I have assumed all along that he would leave everything to Adele. With probably a prize for Paul for being the son he never had. And then I think of how he grabbed Ronnie’s shirtfront, and I wonder if maybe he left me a little something, too. A memento.

“He left you the house next door. He insisted. It was your mother’s and he wanted you to have it.”

I stare at Adele; I’m certain that my mouth is open. “What?”

“I’ll tell you the truth; I didn’t want him to do that. You don’t deserve it; you cut yourself off from us.
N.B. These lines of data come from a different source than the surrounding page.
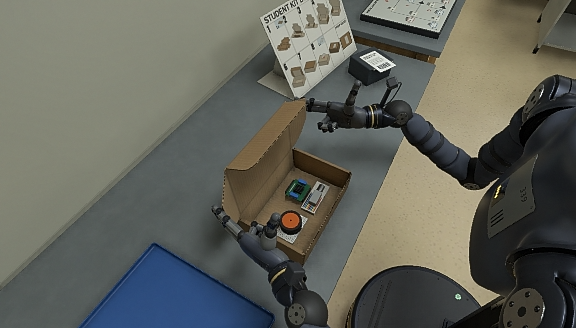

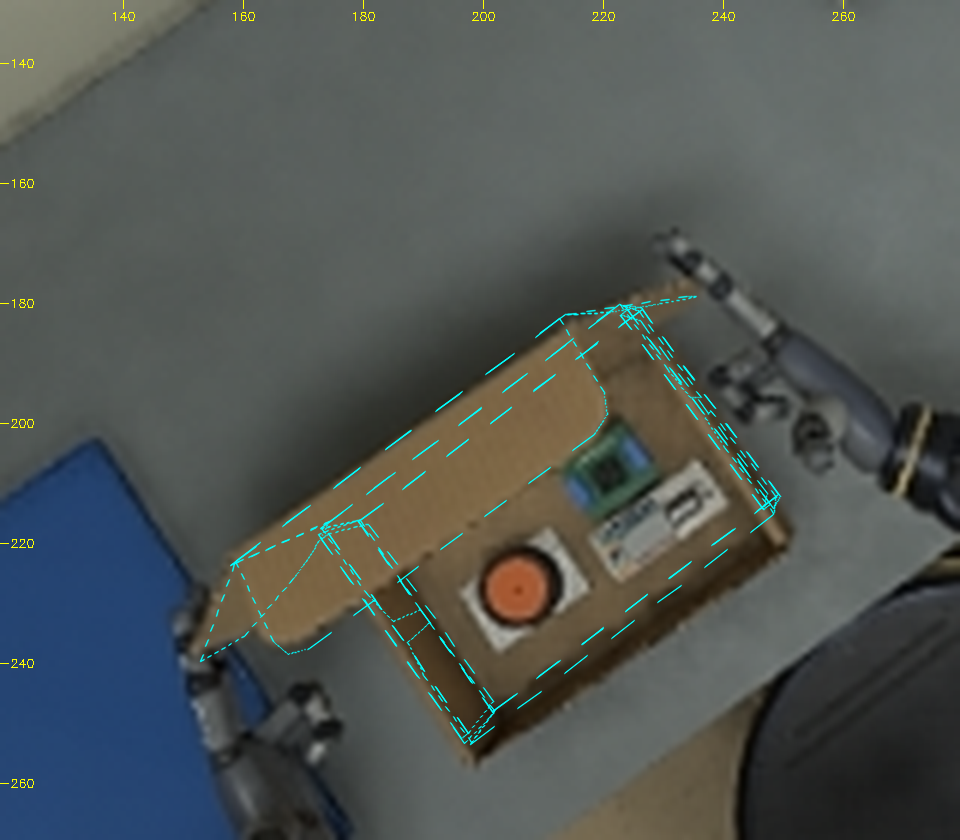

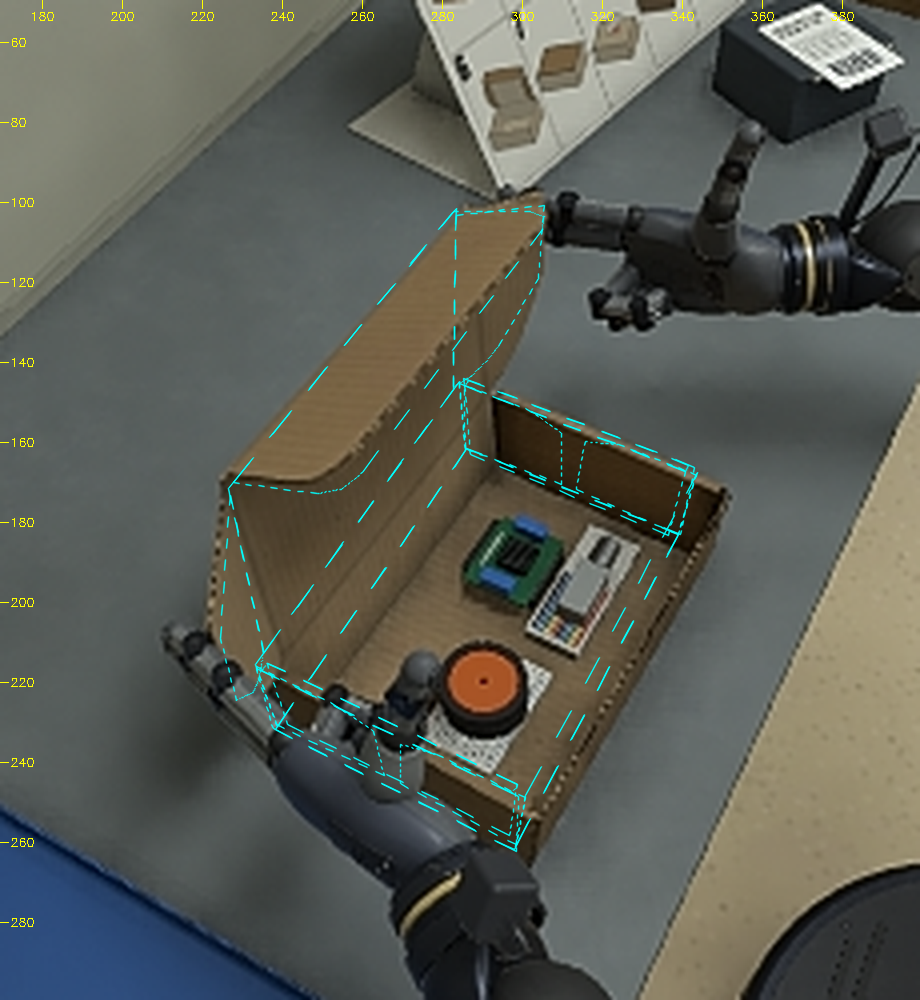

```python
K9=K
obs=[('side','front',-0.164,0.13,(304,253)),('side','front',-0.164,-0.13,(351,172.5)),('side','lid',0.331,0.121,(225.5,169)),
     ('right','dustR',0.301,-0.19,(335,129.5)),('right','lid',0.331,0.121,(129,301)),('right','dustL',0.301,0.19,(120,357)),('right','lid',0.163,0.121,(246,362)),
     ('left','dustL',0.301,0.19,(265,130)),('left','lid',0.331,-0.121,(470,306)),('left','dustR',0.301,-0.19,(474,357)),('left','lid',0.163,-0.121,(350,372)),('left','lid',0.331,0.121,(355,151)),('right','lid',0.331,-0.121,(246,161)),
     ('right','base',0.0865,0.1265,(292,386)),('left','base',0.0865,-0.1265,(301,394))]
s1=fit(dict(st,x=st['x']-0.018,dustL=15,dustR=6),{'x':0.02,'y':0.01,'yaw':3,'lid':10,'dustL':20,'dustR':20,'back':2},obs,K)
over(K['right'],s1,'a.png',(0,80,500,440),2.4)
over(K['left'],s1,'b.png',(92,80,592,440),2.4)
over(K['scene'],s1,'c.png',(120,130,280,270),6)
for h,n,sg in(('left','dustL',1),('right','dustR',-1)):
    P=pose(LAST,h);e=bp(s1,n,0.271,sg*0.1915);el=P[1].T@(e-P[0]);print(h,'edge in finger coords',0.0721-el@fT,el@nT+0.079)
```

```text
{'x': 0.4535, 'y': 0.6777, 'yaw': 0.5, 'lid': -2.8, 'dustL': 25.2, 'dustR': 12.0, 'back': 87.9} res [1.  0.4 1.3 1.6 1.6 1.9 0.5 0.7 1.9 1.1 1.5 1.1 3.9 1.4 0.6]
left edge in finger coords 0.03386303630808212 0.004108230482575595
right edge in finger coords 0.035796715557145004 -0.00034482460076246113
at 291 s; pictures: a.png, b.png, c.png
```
But he said that’s what he wanted.”

When I was a little kid, I fell off my bike and knocked the wind out of myself. There was that supreme moment when I felt the air go out, and I thought that I would never inhale again. This is exactly how I feel right now. I can’t get a breath. The tips of my fingers are tingling with flight or fight.

A memento. A house. Of my own.

“How do you think you can manage it from Seattle?”

The house. My inheritance. “I don’t know. I guess I’ll figure that out.” My father provided for me.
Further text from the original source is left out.